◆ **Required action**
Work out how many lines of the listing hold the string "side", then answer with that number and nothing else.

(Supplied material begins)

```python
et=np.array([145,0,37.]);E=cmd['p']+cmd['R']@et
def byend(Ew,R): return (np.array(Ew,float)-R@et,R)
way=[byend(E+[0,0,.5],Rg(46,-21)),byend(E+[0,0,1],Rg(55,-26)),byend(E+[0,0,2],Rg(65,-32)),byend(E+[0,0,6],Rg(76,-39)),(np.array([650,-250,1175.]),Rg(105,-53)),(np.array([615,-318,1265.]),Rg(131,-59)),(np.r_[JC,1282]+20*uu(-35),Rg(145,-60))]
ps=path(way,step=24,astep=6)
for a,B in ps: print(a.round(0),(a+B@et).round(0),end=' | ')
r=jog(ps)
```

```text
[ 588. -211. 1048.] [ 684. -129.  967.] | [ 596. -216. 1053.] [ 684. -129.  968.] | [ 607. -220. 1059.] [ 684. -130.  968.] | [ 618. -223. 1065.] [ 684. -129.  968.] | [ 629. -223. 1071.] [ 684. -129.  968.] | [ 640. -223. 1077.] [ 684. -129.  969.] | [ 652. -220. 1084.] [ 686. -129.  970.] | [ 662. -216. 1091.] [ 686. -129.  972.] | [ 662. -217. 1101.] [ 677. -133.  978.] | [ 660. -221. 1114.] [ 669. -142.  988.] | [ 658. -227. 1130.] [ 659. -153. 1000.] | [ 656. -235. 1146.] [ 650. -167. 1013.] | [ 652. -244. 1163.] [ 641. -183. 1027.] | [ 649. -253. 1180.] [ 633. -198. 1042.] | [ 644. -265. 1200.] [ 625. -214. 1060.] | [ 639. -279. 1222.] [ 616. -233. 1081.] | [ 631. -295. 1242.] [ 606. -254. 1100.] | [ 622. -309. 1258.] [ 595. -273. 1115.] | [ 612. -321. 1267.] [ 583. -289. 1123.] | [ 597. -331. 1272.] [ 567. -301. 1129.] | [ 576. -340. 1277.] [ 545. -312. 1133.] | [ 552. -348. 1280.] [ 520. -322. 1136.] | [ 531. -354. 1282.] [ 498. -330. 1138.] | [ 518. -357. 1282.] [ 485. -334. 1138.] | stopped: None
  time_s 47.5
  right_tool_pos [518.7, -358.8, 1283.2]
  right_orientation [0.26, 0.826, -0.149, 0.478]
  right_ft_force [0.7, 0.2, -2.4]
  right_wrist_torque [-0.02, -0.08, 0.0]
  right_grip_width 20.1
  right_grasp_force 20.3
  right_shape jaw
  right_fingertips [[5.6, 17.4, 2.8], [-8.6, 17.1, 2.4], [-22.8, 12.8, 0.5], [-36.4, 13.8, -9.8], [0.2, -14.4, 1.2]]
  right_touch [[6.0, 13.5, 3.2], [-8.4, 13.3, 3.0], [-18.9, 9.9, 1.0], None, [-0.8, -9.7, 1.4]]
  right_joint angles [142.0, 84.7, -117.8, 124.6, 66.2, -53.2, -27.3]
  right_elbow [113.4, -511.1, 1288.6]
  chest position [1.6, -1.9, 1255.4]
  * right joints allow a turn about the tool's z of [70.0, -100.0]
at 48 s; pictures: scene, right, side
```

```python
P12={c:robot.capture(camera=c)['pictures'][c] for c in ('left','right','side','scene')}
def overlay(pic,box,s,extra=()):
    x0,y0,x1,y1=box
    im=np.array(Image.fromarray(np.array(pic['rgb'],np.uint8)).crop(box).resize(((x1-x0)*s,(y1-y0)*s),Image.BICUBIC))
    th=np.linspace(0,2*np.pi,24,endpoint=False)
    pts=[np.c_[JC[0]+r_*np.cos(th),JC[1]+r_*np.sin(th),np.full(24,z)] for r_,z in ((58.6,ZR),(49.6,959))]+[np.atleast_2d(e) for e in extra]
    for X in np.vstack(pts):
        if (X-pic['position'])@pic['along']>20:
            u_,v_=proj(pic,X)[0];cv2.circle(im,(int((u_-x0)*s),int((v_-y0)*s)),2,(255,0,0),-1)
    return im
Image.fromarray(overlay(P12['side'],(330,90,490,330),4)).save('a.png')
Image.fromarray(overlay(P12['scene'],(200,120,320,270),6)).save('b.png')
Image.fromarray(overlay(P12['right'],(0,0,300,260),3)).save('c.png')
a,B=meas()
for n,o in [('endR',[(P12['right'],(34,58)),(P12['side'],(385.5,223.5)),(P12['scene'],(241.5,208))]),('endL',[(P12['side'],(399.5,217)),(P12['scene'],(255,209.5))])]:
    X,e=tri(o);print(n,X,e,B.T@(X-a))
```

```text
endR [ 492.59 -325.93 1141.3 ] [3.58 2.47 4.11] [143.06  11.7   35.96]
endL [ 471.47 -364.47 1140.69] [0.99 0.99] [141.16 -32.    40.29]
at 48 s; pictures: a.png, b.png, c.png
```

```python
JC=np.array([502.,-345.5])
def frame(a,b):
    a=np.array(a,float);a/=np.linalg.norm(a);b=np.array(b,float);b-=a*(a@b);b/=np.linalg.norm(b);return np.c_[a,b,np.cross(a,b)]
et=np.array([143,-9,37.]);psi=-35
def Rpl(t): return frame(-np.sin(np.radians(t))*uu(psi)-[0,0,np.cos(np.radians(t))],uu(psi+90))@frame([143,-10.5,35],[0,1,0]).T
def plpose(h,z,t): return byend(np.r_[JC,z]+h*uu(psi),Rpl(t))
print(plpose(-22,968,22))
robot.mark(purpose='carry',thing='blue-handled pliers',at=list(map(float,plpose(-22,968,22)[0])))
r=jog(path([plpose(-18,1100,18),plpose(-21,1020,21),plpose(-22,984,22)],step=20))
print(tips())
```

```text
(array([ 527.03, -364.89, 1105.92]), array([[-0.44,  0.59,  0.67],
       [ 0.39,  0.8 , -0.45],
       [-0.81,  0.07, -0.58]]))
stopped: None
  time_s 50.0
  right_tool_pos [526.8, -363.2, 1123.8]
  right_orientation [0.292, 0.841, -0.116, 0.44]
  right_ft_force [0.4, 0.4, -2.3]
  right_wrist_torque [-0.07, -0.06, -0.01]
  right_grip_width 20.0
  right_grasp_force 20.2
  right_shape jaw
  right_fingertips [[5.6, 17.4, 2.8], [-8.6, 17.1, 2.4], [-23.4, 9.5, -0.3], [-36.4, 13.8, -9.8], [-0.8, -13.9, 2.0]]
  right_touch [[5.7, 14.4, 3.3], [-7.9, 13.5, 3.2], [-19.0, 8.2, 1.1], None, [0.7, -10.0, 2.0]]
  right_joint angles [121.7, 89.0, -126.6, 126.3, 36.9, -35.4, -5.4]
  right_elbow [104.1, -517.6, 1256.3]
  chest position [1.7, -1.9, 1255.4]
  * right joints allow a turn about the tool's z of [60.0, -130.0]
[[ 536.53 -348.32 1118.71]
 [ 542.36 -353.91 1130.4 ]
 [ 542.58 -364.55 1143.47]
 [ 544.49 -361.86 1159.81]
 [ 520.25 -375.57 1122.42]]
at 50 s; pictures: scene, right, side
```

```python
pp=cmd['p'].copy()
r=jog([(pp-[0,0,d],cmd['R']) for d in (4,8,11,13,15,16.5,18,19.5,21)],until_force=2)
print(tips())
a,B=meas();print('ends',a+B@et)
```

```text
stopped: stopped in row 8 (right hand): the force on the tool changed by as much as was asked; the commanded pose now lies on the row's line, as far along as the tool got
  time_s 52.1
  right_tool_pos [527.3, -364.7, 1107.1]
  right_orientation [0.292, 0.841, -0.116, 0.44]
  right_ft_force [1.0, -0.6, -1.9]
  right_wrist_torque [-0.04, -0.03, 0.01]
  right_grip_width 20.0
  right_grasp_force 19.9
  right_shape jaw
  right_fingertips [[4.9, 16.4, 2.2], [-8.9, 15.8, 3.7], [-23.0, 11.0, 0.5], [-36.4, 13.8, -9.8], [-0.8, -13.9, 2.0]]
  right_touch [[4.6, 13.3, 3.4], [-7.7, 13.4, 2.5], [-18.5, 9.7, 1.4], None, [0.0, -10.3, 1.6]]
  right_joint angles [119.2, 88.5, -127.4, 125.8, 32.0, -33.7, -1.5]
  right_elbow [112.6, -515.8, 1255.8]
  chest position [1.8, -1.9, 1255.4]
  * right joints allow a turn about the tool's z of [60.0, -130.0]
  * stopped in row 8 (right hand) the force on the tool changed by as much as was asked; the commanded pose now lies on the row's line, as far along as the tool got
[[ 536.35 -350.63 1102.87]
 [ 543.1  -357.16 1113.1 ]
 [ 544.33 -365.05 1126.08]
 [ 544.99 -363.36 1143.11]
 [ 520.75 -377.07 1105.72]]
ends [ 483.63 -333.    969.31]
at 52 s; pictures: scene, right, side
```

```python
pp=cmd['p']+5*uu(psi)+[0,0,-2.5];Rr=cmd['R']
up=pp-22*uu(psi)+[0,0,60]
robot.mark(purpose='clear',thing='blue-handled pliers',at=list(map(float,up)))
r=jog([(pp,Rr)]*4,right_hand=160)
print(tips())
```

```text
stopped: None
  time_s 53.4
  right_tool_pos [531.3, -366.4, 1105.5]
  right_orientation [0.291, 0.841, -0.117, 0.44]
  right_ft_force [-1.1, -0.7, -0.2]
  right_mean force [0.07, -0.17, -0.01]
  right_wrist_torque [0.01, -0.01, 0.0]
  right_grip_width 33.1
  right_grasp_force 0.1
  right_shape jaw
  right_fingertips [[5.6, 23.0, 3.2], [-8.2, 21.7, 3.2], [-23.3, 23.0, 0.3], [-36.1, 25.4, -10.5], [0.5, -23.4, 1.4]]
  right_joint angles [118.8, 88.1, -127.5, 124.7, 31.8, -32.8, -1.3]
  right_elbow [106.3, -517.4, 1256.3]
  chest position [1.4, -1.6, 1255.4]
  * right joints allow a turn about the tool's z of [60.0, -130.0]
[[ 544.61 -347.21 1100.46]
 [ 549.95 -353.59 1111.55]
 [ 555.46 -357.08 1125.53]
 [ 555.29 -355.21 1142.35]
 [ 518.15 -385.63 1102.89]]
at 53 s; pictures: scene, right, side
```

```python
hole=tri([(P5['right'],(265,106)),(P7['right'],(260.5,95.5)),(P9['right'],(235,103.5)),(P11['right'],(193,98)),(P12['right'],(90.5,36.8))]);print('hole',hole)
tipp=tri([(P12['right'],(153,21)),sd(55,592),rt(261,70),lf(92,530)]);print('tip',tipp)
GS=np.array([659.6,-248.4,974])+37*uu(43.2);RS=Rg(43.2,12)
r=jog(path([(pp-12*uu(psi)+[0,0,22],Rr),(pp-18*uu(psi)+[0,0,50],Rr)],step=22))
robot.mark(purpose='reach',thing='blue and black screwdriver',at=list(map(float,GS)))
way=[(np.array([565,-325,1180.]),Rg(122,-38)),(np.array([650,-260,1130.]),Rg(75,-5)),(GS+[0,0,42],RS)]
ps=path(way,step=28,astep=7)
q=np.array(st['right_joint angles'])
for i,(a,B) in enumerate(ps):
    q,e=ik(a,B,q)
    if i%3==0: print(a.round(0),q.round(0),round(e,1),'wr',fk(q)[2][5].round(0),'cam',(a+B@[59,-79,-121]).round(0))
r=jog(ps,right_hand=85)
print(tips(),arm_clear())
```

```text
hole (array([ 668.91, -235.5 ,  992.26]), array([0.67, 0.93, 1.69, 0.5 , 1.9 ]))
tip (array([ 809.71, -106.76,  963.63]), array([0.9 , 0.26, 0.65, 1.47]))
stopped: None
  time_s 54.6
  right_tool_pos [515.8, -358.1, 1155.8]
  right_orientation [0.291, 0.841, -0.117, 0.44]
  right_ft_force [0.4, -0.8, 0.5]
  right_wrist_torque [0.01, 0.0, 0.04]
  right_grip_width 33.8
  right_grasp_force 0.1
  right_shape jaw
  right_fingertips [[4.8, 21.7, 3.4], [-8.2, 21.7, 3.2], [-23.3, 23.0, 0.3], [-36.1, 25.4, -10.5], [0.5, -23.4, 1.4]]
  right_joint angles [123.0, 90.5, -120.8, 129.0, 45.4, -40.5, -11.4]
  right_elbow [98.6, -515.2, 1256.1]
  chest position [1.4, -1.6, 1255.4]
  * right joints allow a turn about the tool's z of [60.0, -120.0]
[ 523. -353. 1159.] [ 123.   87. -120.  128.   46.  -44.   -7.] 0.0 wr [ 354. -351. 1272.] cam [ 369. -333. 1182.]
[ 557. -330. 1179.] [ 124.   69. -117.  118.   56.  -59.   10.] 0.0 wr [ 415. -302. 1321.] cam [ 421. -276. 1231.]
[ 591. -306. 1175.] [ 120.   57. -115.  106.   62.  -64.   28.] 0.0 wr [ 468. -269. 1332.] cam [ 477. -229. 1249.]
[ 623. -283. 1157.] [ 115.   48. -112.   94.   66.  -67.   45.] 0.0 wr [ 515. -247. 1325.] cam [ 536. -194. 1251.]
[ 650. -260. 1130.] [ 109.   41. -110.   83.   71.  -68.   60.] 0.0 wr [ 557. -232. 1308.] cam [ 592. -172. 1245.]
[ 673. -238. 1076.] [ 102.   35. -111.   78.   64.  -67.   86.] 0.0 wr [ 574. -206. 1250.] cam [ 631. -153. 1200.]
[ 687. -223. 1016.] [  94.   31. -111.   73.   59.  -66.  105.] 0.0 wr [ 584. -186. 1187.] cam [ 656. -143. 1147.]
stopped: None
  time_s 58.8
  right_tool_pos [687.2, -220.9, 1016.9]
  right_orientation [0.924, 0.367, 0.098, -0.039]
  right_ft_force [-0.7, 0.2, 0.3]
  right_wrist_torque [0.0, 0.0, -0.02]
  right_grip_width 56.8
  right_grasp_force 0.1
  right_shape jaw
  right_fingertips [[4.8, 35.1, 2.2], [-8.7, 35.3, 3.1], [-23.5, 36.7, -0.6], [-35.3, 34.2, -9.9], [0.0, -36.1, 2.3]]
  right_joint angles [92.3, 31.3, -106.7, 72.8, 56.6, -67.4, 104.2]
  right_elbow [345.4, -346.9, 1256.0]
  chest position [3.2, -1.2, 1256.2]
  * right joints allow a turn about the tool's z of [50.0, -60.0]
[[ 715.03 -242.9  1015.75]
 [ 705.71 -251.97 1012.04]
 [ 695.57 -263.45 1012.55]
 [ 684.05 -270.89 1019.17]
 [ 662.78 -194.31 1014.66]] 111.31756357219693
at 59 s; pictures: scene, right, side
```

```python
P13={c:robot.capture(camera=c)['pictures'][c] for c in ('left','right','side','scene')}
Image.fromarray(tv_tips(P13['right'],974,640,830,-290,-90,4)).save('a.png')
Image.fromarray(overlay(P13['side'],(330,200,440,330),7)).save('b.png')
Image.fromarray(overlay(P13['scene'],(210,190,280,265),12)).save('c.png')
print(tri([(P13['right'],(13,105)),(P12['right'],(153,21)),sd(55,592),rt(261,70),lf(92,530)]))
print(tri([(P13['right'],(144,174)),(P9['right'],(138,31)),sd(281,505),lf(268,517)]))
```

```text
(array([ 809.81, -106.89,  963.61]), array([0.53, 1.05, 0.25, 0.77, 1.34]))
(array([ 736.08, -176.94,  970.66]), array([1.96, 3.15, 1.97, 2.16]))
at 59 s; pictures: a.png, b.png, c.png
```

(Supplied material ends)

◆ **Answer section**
10